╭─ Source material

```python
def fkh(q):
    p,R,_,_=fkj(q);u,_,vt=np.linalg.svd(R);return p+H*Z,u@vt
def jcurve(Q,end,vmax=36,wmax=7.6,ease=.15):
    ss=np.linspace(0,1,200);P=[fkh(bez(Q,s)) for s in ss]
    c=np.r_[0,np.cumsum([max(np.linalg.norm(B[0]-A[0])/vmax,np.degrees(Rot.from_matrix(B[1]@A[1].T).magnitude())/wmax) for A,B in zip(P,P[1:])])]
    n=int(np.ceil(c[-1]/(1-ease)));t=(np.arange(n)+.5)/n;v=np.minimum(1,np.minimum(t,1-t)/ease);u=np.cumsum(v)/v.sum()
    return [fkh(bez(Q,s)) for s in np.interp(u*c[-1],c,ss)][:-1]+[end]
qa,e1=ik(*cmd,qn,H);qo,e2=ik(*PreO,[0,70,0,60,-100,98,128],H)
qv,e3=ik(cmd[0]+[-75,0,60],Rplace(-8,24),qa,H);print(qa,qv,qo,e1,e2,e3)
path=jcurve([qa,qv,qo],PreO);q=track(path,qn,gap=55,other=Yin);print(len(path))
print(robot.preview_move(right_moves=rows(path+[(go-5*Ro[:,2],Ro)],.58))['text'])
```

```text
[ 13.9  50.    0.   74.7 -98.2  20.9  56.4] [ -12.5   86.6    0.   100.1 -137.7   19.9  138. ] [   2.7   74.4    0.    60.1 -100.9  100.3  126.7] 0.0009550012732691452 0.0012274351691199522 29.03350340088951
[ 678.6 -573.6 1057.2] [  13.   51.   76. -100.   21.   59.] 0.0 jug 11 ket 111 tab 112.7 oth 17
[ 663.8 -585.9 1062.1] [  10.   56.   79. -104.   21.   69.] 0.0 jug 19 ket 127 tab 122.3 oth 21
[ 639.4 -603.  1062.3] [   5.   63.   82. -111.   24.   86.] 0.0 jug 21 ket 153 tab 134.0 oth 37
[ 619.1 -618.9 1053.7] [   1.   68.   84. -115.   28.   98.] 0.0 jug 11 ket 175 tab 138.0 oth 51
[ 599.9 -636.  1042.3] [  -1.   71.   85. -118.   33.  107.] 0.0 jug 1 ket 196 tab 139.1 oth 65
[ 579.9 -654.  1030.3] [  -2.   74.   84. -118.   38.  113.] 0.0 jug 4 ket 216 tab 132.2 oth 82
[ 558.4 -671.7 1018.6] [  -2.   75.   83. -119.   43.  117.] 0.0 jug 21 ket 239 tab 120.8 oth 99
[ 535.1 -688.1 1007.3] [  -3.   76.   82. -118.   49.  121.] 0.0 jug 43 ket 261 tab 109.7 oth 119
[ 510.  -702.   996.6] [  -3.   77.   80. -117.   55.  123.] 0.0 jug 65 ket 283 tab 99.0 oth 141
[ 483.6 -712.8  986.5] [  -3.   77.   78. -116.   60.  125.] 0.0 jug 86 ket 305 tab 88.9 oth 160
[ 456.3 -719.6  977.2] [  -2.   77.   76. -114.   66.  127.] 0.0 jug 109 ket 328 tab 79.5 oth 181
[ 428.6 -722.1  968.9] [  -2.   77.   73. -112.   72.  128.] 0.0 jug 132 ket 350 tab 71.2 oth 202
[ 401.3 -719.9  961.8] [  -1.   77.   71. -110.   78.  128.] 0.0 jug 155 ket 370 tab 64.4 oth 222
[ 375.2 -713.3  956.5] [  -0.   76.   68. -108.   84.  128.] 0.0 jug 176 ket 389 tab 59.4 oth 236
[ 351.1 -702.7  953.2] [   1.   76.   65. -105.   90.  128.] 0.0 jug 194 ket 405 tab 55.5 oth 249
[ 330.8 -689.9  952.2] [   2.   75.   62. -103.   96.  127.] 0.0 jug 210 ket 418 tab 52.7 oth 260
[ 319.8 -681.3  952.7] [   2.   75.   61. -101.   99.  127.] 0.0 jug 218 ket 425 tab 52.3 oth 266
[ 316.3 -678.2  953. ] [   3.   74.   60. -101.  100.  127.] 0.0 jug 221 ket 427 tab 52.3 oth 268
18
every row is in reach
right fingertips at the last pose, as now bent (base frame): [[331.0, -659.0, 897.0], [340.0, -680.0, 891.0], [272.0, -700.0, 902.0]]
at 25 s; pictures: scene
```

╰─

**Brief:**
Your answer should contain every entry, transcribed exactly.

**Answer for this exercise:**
```python
def fkh(q):
    p,R,_,_=fkj(q);u,_,vt=np.linalg.svd(R);return p+H*Z,u@vt
def jcurve(Q,end,vmax=36,wmax=7.6,ease=.15):
    ss=np.linspace(0,1,200);P=[fkh(bez(Q,s)) for s in ss]
    c=np.r_[0,np.cumsum([max(np.linalg.norm(B[0]-A[0])/vmax,np.degrees(Rot.from_matrix(B[1]@A[1].T).magnitude())/wmax) for A,B in zip(P,P[1:])])]
    n=int(np.ceil(c[-1]/(1-ease)));t=(np.arange(n)+.5)/n;v=np.minimum(1,np.minimum(t,1-t)/ease);u=np.cumsum(v)/v.sum()
    return [fkh(bez(Q,s)) for s in np.interp(u*c[-1],c,ss)][:-1]+[end]
qa,e1=ik(*cmd,qn,H);qo,e2=ik(*PreO,[0,70,0,60,-100,98,128],H)
qv,e3=ik(cmd[0]+[-75,0,60],Rplace(-8,24),qa,H);print(qa,qv,qo,e1,e2,e3)
path=jcurve([qa,qv,qo],PreO);q=track(path,qn,gap=55,other=Yin);print(len(path))
print(robot.preview_move(right_moves=rows(path+[(go-5*Ro[:,2],Ro)],.58))['text'])
```

```text
[ 13.9  50.    0.   74.7 -98.2  20.9  56.4] [ -12.5   86.6    0.   100.1 -137.7   19.9  138. ] [   2.7   74.4    0.    60.1 -100.9  100.3  126.7] 0.0009550012732691452 0.0012274351691199522 29.03350340088951
[ 678.6 -573.6 1057.2] [  13.   51.   76. -100.   21.   59.] 0.0 jug 11 ket 111 tab 112.7 oth 17
[ 663.8 -585.9 1062.1] [  10.   56.   79. -104.   21.   69.] 0.0 jug 19 ket 127 tab 122.3 oth 21
[ 639.4 -603.  1062.3] [   5.   63.   82. -111.   24.   86.] 0.0 jug 21 ket 153 tab 134.0 oth 37
[ 619.1 -618.9 1053.7] [   1.   68.   84. -115.   28.   98.] 0.0 jug 11 ket 175 tab 138.0 oth 51
[ 599.9 -636.  1042.3] [  -1.   71.   85. -118.   33.  107.] 0.0 jug 1 ket 196 tab 139.1 oth 65
[ 579.9 -654.  1030.3] [  -2.   74.   84. -118.   38.  113.] 0.0 jug 4 ket 216 tab 132.2 oth 82
[ 558.4 -671.7 1018.6] [  -2.   75.   83. -119.   43.  117.] 0.0 jug 21 ket 239 tab 120.8 oth 99
[ 535.1 -688.1 1007.3] [  -3.   76.   82. -118.   49.  121.] 0.0 jug 43 ket 261 tab 109.7 oth 119
[ 510.  -702.   996.6] [  -3.   77.   80. -117.   55.  123.] 0.0 jug 65 ket 283 tab 99.0 oth 141
[ 483.6 -712.8  986.5] [  -3.   77.   78. -116.   60.  125.] 0.0 jug 86 ket 305 tab 88.9 oth 160
[ 456.3 -719.6  977.2] [  -2.   77.   76. -114.   66.  127.] 0.0 jug 109 ket 328 tab 79.5 oth 181
[ 428.6 -722.1  968.9] [  -2.   77.   73. -112.   72.  128.] 0.0 jug 132 ket 350 tab 71.2 oth 202
[ 401.3 -719.9  961.8] [  -1.   77.   71. -110.   78.  128.] 0.0 jug 155 ket 370 tab 64.4 oth 222
[ 375.2 -713.3  956.5] [  -0.   76.   68. -108.   84.  128.] 0.0 jug 176 ket 389 tab 59.4 oth 236
[ 351.1 -702.7  953.2] [   1.   76.   65. -105.   90.  128.] 0.0 jug 194 ket 405 tab 55.5 oth 249
[ 330.8 -689.9  952.2] [   2.   75.   62. -103.   96.  127.] 0.0 jug 210 ket 418 tab 52.7 oth 260
[ 319.8 -681.3  952.7] [   2.   75.   61. -101.   99.  127.] 0.0 jug 218 ket 425 tab 52.3 oth 266
[ 316.3 -678.2  953. ] [   3.   74.   60. -101.  100.  127.] 0.0 jug 221 ket 427 tab 52.3 oth 268
18
every row is in reach
right fingertips at the last pose, as now bent (base frame): [[331.0, -659.0, 897.0], [340.0, -680.0, 891.0], [272.0, -700.0, 902.0]]
at 25 s; pictures: scene
```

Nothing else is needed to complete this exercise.